Ermos
They sat around a campfire, burning the wood of rotten roots, enjoying the rich juices of the fruit that Pash had tucked away inside that rucksack of his.
"It would have been a shame to leave them all to rot," he had explained as he revealed his treasure, "so I packed away as much as I could fit, just in case we needed them in the future."
And Ermos was very glad he did. He wasn't much a fan of pears, but these were a different sort. They were like the very best version of what a pear could be. So sweet and juicy and soft yet not too soft. He could have eaten a thousand of them. The juices dribbled down his chin, and he didn't care to brush them away.
They shared their food with Mane, who had a rather voracious appetite, even though he had bread and supplies of his own. But more than Mane, it was those teenage swordsmen that ate the most. Ermos watched them in fascination as they devoured one fruit after the other.
Even the two girls ate more than he would have expected and the boys almost matched Ermos in appetite – a fact that he wasn't too fond of, for he was very proud of how much food he was able to put away.

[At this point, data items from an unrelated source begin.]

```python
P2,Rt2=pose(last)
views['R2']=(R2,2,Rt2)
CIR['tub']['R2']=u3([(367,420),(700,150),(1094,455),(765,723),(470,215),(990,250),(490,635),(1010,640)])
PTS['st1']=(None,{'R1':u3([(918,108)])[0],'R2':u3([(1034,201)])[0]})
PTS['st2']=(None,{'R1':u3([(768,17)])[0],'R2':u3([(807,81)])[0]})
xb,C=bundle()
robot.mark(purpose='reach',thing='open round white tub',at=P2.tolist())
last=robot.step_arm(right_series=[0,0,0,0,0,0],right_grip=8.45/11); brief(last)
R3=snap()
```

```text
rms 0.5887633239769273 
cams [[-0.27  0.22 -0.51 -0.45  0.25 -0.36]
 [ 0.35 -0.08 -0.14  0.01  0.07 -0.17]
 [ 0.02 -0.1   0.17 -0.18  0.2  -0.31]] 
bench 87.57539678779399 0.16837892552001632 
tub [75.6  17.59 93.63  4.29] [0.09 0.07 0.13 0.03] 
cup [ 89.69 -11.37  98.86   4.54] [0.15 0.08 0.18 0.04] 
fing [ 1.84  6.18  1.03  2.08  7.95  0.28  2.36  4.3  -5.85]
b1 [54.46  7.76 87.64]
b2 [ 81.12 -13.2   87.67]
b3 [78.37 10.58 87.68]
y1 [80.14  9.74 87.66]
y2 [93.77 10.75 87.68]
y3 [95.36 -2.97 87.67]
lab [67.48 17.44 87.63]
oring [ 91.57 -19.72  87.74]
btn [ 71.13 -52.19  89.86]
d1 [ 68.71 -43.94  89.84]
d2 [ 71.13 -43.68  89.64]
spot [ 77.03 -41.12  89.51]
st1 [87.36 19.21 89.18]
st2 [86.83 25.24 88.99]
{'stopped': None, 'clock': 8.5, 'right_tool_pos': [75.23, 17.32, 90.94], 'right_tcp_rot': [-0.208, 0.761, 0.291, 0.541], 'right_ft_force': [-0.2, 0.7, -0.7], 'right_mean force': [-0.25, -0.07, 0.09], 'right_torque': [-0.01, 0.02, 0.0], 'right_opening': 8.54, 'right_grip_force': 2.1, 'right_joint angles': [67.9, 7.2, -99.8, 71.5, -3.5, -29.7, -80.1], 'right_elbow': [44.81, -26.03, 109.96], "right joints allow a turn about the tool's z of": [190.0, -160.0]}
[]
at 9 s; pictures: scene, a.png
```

For a time, they merely ate in silence, the only sound being the crackling of the fire and the crunching of fruit. Those starving students also took massive gulps of water, completely emptying the canteens that Pash had brought with him, but the young apprentice had merely smiled and gone to refill them by one of the clear nearby flowing streams. He was very resourceful like that.
It was Ermos that spoke up first, bored of the silence. "You guys really eat a lot. How long have you been down here?"

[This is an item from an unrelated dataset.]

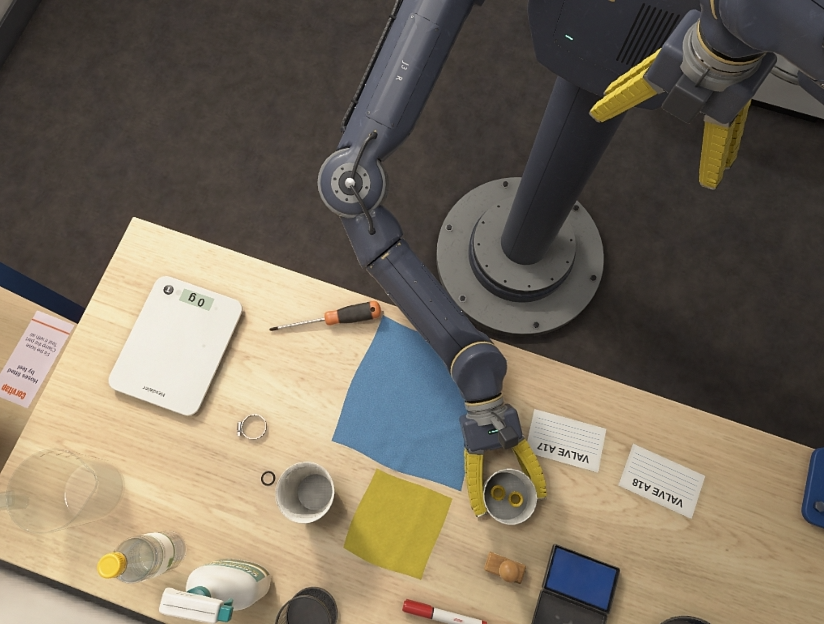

Everyone gave him a strange look, as though it was weird that he was asking, but it didn't bother Ermos too much. He was used to those kinds of glances.

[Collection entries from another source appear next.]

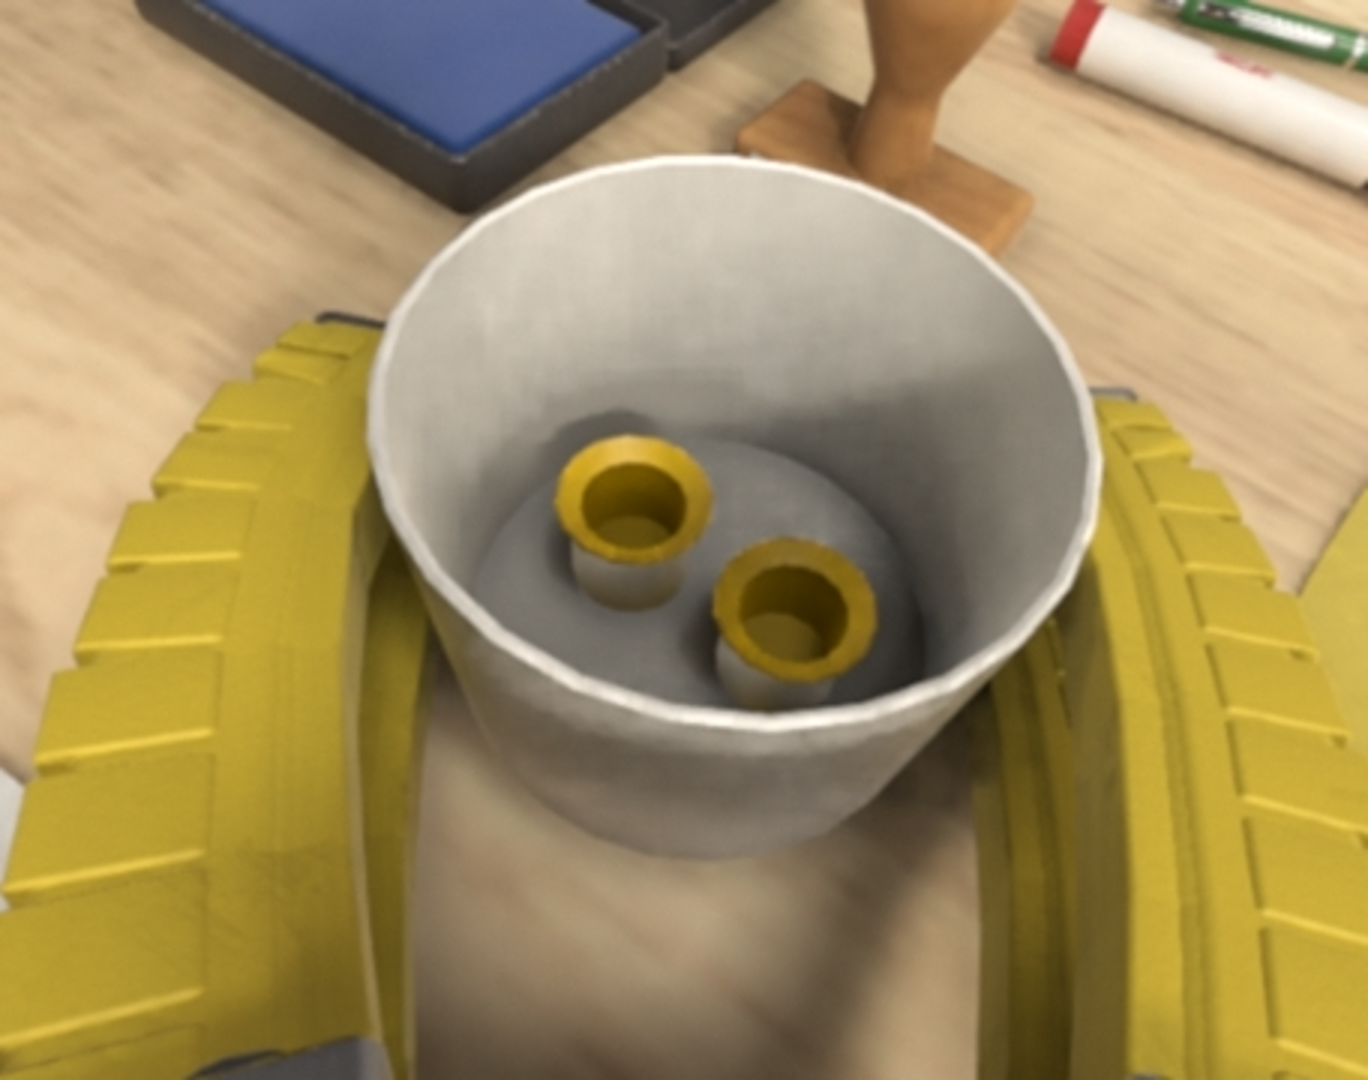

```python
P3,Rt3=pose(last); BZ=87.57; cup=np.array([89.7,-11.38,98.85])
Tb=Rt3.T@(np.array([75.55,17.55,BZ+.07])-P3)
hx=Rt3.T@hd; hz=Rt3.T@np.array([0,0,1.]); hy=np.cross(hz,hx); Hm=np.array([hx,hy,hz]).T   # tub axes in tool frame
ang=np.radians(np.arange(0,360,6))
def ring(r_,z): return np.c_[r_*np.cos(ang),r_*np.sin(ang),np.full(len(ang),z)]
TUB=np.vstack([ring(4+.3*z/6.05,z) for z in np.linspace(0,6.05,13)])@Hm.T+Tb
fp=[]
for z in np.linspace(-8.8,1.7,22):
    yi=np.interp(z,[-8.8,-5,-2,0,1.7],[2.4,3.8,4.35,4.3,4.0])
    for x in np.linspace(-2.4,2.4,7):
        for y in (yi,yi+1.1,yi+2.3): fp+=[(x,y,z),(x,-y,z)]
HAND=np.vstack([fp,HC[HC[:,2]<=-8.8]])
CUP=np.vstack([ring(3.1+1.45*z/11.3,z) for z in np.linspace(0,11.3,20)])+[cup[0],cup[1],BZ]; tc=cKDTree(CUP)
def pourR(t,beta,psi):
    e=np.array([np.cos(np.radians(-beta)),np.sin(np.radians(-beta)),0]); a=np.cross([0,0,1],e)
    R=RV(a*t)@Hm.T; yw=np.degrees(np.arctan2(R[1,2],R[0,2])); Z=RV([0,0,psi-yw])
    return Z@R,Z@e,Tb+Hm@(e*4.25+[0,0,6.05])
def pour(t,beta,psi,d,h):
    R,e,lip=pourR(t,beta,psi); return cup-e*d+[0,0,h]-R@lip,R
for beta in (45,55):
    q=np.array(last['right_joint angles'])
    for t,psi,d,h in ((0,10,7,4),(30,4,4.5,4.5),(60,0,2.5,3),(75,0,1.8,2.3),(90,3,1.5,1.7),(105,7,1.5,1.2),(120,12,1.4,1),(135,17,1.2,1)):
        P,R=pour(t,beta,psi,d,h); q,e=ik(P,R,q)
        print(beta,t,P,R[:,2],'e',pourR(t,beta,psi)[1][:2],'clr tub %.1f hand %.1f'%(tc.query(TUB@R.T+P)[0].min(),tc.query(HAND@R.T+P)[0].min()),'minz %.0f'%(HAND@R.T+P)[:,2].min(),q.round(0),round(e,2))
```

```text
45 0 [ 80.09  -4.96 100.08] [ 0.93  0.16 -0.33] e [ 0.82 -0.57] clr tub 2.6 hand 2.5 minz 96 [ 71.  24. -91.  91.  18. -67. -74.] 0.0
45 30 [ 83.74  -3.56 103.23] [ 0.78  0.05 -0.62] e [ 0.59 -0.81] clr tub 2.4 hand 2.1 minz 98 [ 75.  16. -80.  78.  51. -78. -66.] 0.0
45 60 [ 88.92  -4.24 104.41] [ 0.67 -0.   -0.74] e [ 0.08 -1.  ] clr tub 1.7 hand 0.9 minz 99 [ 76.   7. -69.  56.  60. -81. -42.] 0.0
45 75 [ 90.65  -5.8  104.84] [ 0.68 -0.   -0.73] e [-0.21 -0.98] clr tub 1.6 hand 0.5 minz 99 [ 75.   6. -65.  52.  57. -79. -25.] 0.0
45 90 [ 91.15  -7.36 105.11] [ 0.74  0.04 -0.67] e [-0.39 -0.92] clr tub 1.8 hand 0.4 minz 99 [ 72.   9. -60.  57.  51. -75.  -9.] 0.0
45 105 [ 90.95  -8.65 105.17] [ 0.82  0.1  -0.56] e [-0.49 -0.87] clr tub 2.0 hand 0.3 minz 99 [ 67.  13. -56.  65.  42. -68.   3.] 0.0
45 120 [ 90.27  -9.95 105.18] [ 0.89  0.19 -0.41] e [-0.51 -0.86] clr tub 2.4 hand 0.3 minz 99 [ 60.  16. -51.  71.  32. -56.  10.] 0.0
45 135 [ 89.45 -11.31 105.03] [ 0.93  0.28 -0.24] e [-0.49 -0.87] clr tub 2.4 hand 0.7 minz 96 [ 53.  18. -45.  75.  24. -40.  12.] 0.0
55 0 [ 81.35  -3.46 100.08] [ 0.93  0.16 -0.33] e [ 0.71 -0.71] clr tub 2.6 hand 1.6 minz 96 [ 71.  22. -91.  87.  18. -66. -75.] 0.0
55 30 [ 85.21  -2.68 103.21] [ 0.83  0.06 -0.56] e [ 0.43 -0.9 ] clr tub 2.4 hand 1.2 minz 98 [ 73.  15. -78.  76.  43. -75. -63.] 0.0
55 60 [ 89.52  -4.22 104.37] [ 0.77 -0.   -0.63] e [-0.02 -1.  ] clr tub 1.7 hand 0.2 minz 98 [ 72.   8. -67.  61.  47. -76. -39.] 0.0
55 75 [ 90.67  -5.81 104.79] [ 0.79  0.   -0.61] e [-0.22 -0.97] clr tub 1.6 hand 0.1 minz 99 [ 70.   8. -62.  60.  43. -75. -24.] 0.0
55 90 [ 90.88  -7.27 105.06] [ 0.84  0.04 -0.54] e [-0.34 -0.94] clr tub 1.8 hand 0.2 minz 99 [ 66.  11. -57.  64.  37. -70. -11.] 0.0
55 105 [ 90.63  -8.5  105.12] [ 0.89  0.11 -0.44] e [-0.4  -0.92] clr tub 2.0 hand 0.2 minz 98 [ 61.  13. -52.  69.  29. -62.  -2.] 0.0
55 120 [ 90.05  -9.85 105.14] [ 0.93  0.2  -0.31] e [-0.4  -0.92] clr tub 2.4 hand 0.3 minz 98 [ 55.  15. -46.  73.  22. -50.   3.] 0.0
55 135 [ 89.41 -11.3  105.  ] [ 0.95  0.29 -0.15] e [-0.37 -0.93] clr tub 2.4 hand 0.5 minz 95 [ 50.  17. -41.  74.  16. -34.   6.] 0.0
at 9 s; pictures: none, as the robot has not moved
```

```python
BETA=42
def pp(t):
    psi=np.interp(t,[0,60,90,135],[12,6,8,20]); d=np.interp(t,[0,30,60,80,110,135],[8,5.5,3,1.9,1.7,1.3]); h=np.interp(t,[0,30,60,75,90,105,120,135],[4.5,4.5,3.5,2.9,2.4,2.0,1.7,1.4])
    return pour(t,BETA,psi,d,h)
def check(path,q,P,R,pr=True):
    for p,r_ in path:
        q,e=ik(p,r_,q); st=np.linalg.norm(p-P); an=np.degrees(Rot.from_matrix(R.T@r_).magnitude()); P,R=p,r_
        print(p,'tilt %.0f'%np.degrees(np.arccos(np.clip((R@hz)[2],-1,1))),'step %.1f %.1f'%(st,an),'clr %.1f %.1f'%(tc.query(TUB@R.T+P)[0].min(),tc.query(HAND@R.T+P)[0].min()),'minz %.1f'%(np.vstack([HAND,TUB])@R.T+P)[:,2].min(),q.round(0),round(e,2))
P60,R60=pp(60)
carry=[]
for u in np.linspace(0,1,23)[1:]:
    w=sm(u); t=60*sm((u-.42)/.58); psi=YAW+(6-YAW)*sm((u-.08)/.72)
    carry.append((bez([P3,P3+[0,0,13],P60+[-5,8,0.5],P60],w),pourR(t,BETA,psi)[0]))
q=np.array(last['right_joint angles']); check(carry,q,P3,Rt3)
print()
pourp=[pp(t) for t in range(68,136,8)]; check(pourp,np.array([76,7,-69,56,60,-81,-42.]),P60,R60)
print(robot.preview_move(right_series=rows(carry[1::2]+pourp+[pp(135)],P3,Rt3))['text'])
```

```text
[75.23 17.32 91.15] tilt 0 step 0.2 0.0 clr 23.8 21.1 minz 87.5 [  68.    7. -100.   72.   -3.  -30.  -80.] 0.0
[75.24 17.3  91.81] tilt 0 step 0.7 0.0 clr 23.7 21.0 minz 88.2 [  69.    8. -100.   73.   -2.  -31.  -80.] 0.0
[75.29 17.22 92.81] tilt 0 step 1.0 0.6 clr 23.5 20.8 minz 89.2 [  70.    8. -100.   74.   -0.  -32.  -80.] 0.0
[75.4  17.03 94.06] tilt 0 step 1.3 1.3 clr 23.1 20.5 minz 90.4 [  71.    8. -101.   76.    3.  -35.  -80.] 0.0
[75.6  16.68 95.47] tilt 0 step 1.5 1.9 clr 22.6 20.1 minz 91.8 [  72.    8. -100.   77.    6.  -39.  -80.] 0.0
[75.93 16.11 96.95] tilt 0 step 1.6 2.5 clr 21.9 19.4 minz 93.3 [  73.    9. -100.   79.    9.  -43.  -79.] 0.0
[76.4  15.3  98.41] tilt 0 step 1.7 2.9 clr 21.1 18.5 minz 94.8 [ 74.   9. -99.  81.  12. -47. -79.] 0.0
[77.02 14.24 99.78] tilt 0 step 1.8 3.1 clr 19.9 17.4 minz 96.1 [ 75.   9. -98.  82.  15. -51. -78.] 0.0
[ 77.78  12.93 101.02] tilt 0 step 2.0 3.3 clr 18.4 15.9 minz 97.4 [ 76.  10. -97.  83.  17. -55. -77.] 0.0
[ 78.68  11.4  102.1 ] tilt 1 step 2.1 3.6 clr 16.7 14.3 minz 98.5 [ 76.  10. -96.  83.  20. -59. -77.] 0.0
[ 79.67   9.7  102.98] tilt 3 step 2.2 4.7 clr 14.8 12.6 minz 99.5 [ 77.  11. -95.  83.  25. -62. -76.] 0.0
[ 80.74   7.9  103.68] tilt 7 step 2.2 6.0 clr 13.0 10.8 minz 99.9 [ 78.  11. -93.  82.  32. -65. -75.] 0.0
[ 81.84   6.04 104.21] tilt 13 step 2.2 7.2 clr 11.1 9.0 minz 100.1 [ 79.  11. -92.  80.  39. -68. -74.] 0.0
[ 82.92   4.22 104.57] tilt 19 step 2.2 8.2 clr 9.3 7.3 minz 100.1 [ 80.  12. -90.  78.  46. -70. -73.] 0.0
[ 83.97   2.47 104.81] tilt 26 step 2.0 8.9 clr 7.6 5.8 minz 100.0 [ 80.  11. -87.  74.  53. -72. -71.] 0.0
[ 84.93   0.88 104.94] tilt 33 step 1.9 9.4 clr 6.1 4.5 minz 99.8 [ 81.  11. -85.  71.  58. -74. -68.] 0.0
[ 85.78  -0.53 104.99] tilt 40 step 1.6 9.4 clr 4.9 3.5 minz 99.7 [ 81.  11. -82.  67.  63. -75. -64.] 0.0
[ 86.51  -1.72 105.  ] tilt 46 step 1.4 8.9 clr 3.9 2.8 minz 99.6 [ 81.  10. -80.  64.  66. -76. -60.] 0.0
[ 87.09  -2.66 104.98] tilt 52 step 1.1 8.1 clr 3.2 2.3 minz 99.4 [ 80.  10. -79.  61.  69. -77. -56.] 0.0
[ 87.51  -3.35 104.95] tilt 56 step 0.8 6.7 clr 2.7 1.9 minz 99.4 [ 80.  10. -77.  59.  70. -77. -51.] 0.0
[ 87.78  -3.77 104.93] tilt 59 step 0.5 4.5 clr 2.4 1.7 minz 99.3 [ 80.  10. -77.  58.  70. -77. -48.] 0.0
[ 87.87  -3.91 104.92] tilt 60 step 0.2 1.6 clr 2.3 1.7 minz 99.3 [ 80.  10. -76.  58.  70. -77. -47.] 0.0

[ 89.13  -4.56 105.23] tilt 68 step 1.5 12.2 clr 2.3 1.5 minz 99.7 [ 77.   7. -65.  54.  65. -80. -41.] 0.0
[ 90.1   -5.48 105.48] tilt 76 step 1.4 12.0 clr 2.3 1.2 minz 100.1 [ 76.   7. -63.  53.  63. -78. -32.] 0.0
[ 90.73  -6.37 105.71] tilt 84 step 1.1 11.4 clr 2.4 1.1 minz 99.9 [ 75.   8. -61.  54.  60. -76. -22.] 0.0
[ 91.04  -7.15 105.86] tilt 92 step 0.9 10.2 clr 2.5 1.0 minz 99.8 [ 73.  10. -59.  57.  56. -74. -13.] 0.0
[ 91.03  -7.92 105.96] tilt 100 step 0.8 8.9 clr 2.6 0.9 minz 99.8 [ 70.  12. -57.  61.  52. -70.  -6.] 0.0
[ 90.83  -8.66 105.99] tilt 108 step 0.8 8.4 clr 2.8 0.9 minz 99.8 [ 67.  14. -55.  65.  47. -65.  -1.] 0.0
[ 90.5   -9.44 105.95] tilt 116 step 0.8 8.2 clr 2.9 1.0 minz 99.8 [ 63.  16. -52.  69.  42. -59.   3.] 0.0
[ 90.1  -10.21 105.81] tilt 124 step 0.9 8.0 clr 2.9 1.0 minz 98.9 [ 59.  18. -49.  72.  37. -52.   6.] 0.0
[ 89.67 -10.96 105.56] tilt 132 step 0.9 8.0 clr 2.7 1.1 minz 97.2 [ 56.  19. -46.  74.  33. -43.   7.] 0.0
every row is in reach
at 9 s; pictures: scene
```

"…Eight days," a gloomy-looking boy said. He had long dark hair, a handsome youth with an angular chin and a soft nose. If he wanted to, he could quite easily have pretended to be a girl, and he would definitely have been hailed as a beauty.
"You've done well to preserve yourselves for that long," Mane said stoically. "Your resolve is to be admired. How did you manage it?"
The other boy spoke up. He seemed more like the cheery type, though there was still a sadness written on his face. He had a dumb look to him, with big green eyes that stared out at the world as though everything surprised him and short cut blonde hair held back with an unfashionable headband. "We drank from the streams. I kept telling these guys that someone would sure to be looking for us, but I didn't think it would be you who came to our rescue, Sir Mane! It's an honour to meet you."
The other boy gave him a dark look, as though angered by his cheeriness, but he said nothing and merely kept to his aggressiveness in a silence.
"I am sorry that it took me so long," was all Mane said, his eyes flickering towards the corpse that hung nearby.
The moody boy was quick to pick up on that. "So are we. His name was Sunne. Her brother." He pointed to one of the quiet girls to illustrate his words. She timidly looked away, unhappy to have the attention. A pair of round glasses rested on the end of her nose, and long brown hair hung down from her head. It was so long, in fact, that it almost gave the Queen of Flowers a run for her money – it went all the way down to her knees, ending in a pair of bells tied on by blue ribbons.
"You can't blame them for that! Sunne died on the first day, and he died defending us. It was our fault. Don't you try to put it any other way, Lucifan," the last girl spoke up loudly. It was only then that Ermos noticed her impressive chest. She proudly showed it off, wearing a short cut red velvet waistcoat that stopped before it could cover her belly. Her short cut shoulder-length red hair gave her a boyish look, but that chest did much to offset it.
As they talked, Ermos marvelled at it in confusion. How on earth could they grow so big? He felt his own chest. It was nowhere near that size. Maybe if he trained a little more, then he could…
"Okay…" Lucifan shrugged with a smug self-satisfied grin on his face, as though he washed himself of all responsibility.
"Gr…" the girl twisted her lips in annoyance, before dipping her head to Mane. "Please forgive him, Sir Mane. The lack of food must have made him… irritable."
Mane held up his hand to stop her and he shook his head. "There is no explanation necessary. His criticism is right. A problem of this scale should have been dealt with long before any students had to come and solve it."
"But you were off fighting dragons, weren't you?" The blonde-haired boy piped up excitedly. "I'm Fer, by the way. Fer Gaster! You're the reason I started training with the sword in the first place. My aim is to be able to wield one just like yours – no, even bigger! Everyone called you stupid at the start, didn't they? That's the same thing they say to me. But you kept with it, and look at you now, you're the Slash's greatest hero!"
"Tsch," Lucifan made a noise of disgust as Fer heaped the praise onto Mane. Ermos wondered what his problem was. The boy seemed thoroughly miserable. Of course, they had spent some time underground, Ermos could understand that making someone grumpy, but he'd just eaten the most delicious pears in the world, surely that was enough to make him smile?
Mane seemed just as uncomfortable with the praise. Ermos found it funny the way he squirmed as he formulated his reply. "A dragon fledgeling, yes," Mane agreed. "But I could have still made further haste, or ensured that someone else was sent in my place."